The operation of the dropper-type regulator of the second exemplary embodiment is substantially the same as that of the first exemplary embodiment. Specifically, in an initial state immediately after the power activation of the regulator circuit, the output of the first comparator 11 is high, and, therefore, the switch circuit 13 connects the gate 206 of the first output FET Q1 to the power supply voltage VIN. For this reason, the first output FET Q1 is in an OFF state immediately after activation of the regulator. Since the second output FET Q2 is supplied with a driving voltage by the differential amplifier circuit 10 immediately after activation and negative feedback is not yet applied thereto, the second output FET Q2 is fully driven into a completely ON state, thereby starting charging of the output capacitor C1. In this case, the output current flowing out from the second output FET Q2 is decreased due to the effect of the added current limiting resistor R4 and the low current driving capability of the second output FET Q2. Therefore, the flow of the current into the output capacitor C1 is further suppressed, and, thus, it is possible to further smooth the rising transition of the output voltage of the regulator. Furthermore, the output of the second comparator 12 is also high immediately after the activation, and, therefore, the charge pull-out FET Q3 is driven ON immediately after the activation, and the current flowing into the output capacitor C1 is suppressed. Meanwhile, when the regulator circuit is activated, the current source circuit J1 is begins charging capacitor C2. Subsequent operations are the same as those of the first exemplary embodiment, and, thus, a redundant description is omitted.

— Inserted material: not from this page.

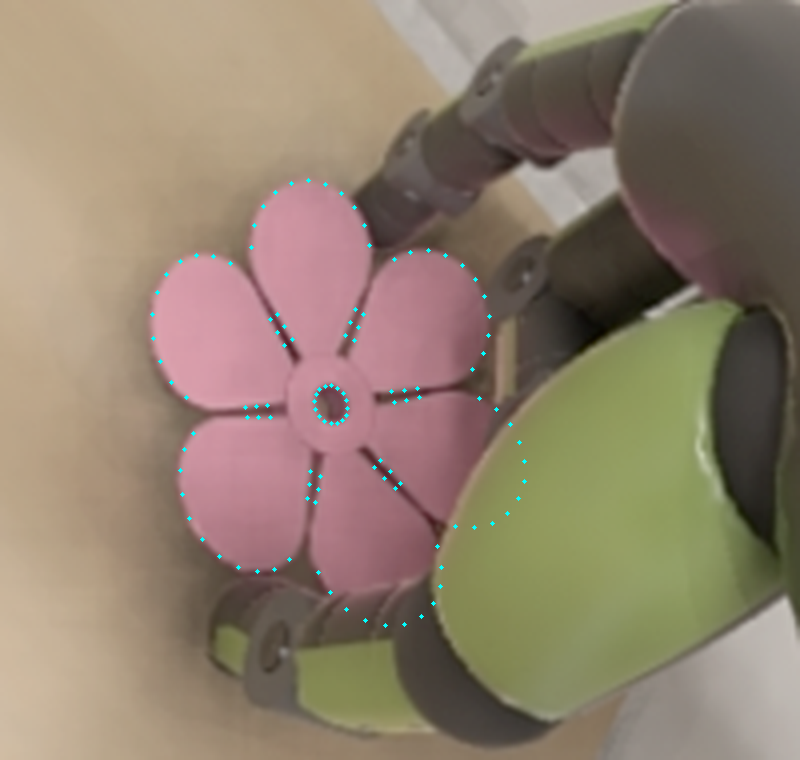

In this way, by adding the current limiting resistor R4 on the output current path of the second output FET Q2, it is possible to further reduce a high inrush current upon activation of the regulator.

FIG. 5 is an equivalent circuit diagram illustrating an exemplary configuration of a power supply system 300 including dropper-type regulator 100 according to the first or second exemplary embodiment and a switching regulator 200. The switching regulator 200 is a booster-type DC/DC converter configured to boost a power supply voltage VIN2 applied from an external source via a power supply input terminal IN2 to supply a predetermined output voltage at an output terminal OUT2. In an embodiment, the dropper-type regulator 100 and the switching regulator 200 are integrated into a single semiconductor IC such that either one or both of them can be used.

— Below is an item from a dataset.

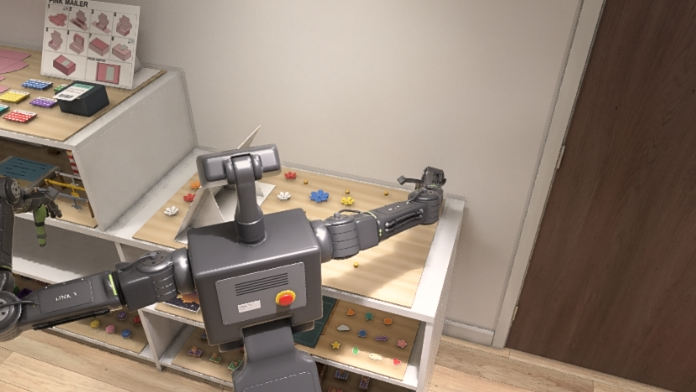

In the exemplary switching regulator 200, an inductor L1 is connected to a DC input voltage VIN2 at one end, and the anode of a diode D1 is connected to the other end of the inductor L1. The cathode of the diode D1 is connected to the output terminal OUT2 of the switching regulator 200. An output capacitor C3 is connected between the output terminal OUT2 and the ground 302 for noise reduction. A connection point 304 of the inductor L1 and the diode D1 is connected to the drain 306 of an output FET Q4, which may be an N-channel MOSFET, for example. The output FET Q4 has its source 308 connected to the ground 302 and its gate 310 connected to a drive circuit 31. The drive circuit 31 is configured to generate a pulsating driving voltage for driving the output FET Q4. The output FET Q4 repeatedly turns on and off in accordance with the driving voltage of the drive circuit 31 such that stabilization of the output voltage is attained.

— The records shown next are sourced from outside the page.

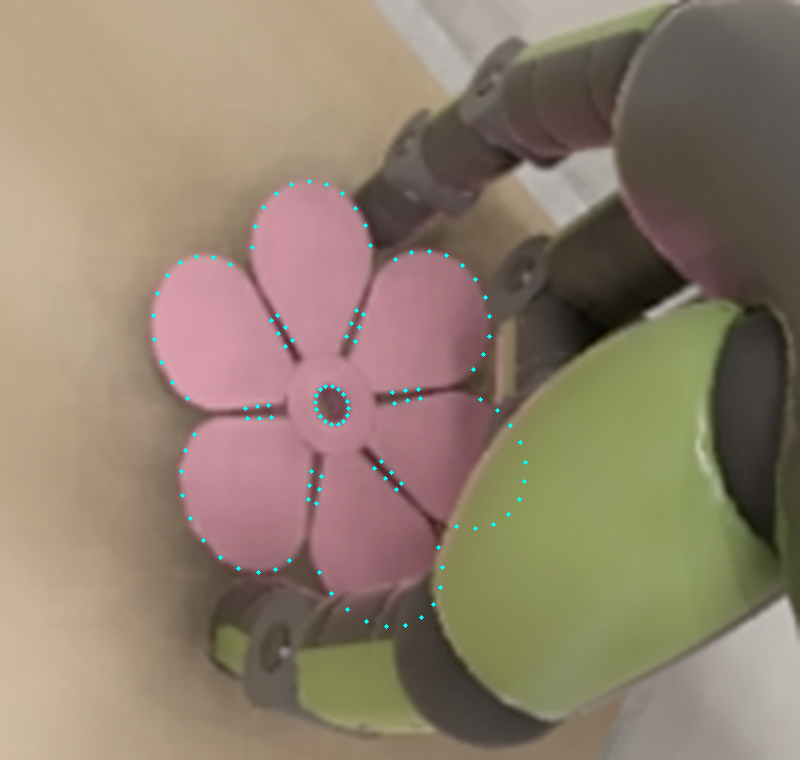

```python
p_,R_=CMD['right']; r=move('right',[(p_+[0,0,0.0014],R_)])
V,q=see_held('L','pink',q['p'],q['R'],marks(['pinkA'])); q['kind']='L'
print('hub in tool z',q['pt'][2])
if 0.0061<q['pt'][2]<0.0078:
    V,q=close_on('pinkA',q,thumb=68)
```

In the exemplary embodiment, series resistors R11 and R12 are connected between the output terminal OUT2 and the ground 302, and a feedback voltage derived from a central connection point 312 of the resistors is supplied to an inversion input terminal 314 of a differential amplifier 32. The differential amplifier 32 is configured to receive a predetermined reference voltage VREF at a non-inversion input terminal 316. The differential amplifier 32 generates an output voltage corresponding to a difference between the feedback voltage and the reference voltage VREF, and to supply the generated output voltage to the drive circuit 31. The drive circuit 31 also receives an output signal of an oscillator 33 capable of generating a triangular wave and an activation control voltage generated by an activation control circuit 20. The activation control circuit 20 includes a current source circuit J1 and a capacitor C2, for example. The current source circuit J1 is configured to generate a constant current upon activation of a power supply of the regulator to thereby charge the capacitor C2. With this charging operation, an activation control voltage rising at a predetermined rate after power activation appears at the output terminal 318 of the activation control circuit 20, which is the connection point of the capacitor C2 and the current source circuit J1. The activation control voltage generated by the activation control circuit 20 is connected not only to the drive circuit 20, but also to non-inversion input terminals 224, 226 of the first comparator 11 and the second comparator 22 of the dropper-type regulator 100.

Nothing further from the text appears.